Era extraño percibir tanta pasión en su voz. Elizabeth se preguntó cómo sería ese joven que podía suscitar tan firme lealtad en personas tan distintas. Quizás en cierto sentido la lealtad y el amor no eran tan diferentes: tanto Geoffrey Charles como Morwenna mostraban distintas formas de inmadurez.

—No debes inquietarte. Aún no se ha condenado a nadie —la tranquilizó Elizabeth.

—¡Pero lo arrestaron! ¿No es eso un castigo? ¡Y lo acusaron de robo! ¡Está en la cárcel esperando que lo sentencien!

—¿Quién te lo dijo?

—Fue… —Morwenna se interrumpió—. Oí decirlo a una persona de esta casa. ¡Dime que no es cierto!

Elizabeth se llevó una mano a la cabeza dolorida.

—Todo se resolverá en un día o dos. Reconocerás que ese joven cometió una grave falta al venir aquí. Intencionadamente se introdujo…

—¡Geoffrey Charles lo invitó! Le escribió pidiéndole que viniese. ¿Qué podía hacer?

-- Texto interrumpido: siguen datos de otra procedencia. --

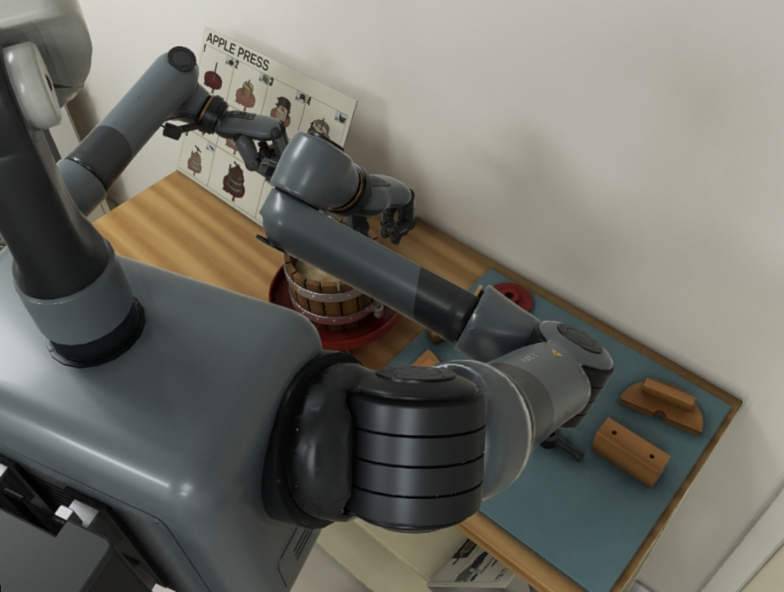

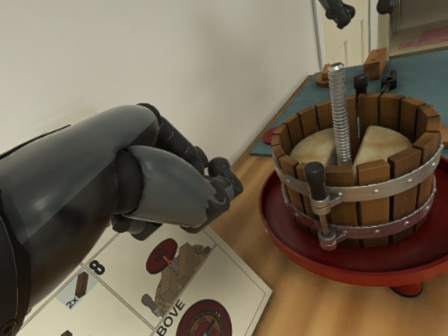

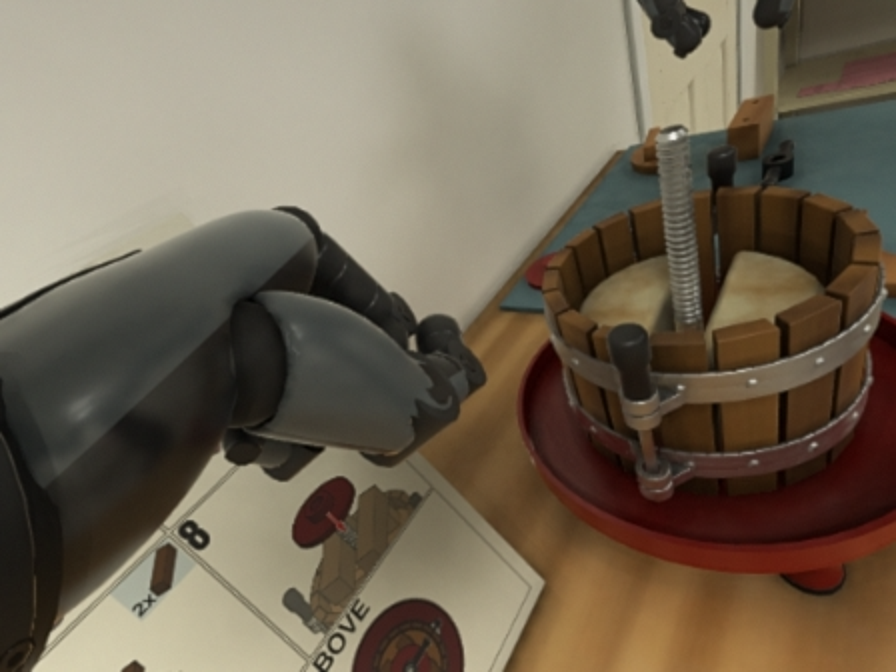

—¿Hacer? Podía haber rehusado, pues sabía que le habían prohibido la entrada en la casa. Y con respecto a la biblia…

—Prima, él no la robó. Geoffrey Charles le obligó a aceptarla.

—¿Tú lo viste?

—No. Había salido un momento, pero acababa de regalarle un pañuelo… para que me recordase. Cuando volví, tenía las dos cosas en la mano. No dijo nada… no explicó el asunto de la biblia… no podíamos hablar. ¡No podíamos decirnos una palabra! Tanto me dolía la garganta que no pude tragar. Le hice un gesto, para indicarle que podía salir, y él… me besó y se fue.

Los vencejos de la casa, que se echaban a volar desde los aleros, formaban manchas de sombra sobre la ventana, y piaban y chillaban en el sol de la tarde.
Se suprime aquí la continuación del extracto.